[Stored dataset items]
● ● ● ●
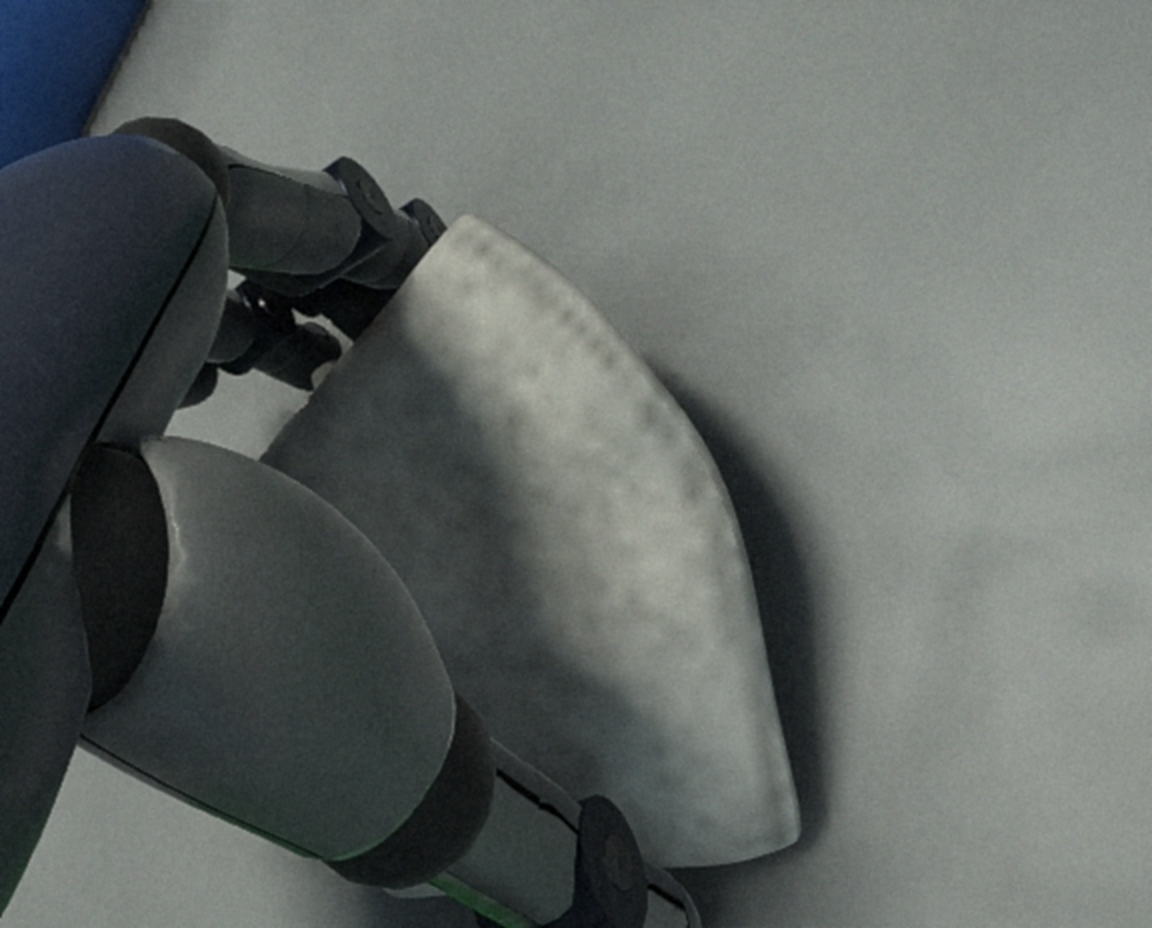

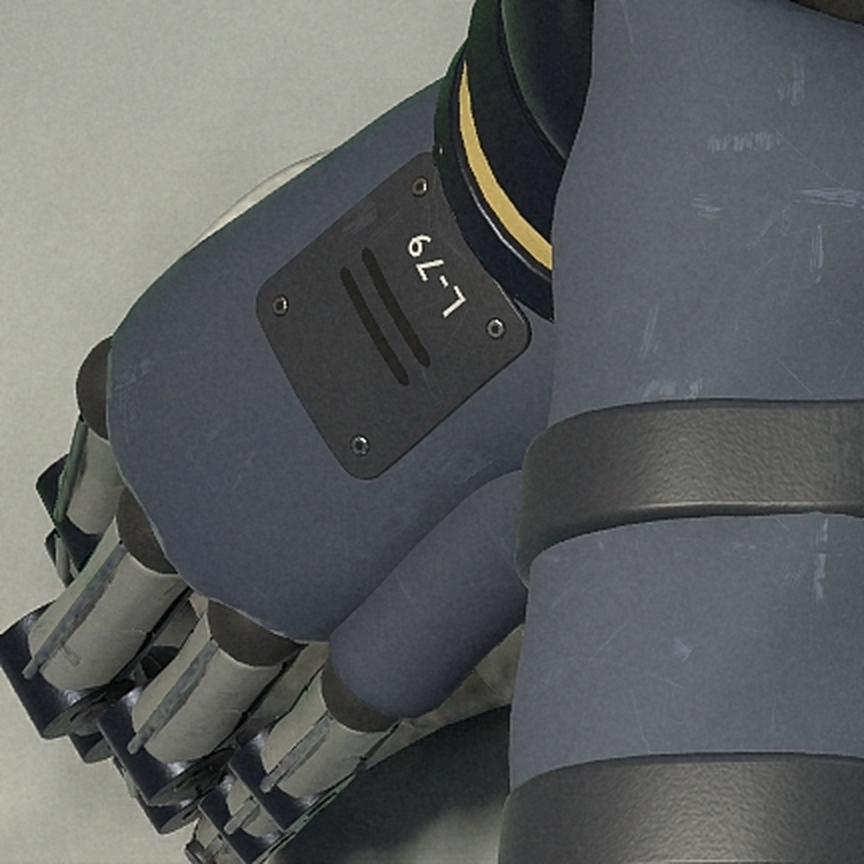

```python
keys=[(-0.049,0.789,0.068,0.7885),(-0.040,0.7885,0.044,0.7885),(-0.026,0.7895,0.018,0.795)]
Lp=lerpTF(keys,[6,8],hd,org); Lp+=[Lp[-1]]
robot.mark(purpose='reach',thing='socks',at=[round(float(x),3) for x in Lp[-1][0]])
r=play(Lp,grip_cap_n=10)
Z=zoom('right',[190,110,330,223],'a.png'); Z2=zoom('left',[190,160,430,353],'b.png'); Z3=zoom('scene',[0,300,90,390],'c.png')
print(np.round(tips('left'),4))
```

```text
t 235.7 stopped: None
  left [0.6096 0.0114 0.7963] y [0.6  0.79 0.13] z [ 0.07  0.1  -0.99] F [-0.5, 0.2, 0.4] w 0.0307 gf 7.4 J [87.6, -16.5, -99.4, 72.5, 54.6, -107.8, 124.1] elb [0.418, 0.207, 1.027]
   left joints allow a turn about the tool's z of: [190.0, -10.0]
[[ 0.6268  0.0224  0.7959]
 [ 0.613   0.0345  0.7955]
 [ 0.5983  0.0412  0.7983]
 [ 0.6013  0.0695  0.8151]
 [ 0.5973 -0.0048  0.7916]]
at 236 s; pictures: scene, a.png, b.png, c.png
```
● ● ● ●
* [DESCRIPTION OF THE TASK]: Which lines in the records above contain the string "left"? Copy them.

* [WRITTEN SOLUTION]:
Z=zoom('right',[190,110,330,223],'a.png'); Z2=zoom('left',[190,160,430,353],'b.png'); Z3=zoom('scene',[0,300,90,390],'c.png')
print(np.round(tips('left'),4))
  left [0.6096 0.0114 0.7963] y [0.6  0.79 0.13] z [ 0.07  0.1  -0.99] F [-0.5, 0.2, 0.4] w 0.0307 gf 7.4 J [87.6, -16.5, -99.4, 72.5, 54.6, -107.8, 124.1] elb [0.418, 0.207, 1.027]
   left joints allow a turn about the tool's z of: [190.0, -10.0]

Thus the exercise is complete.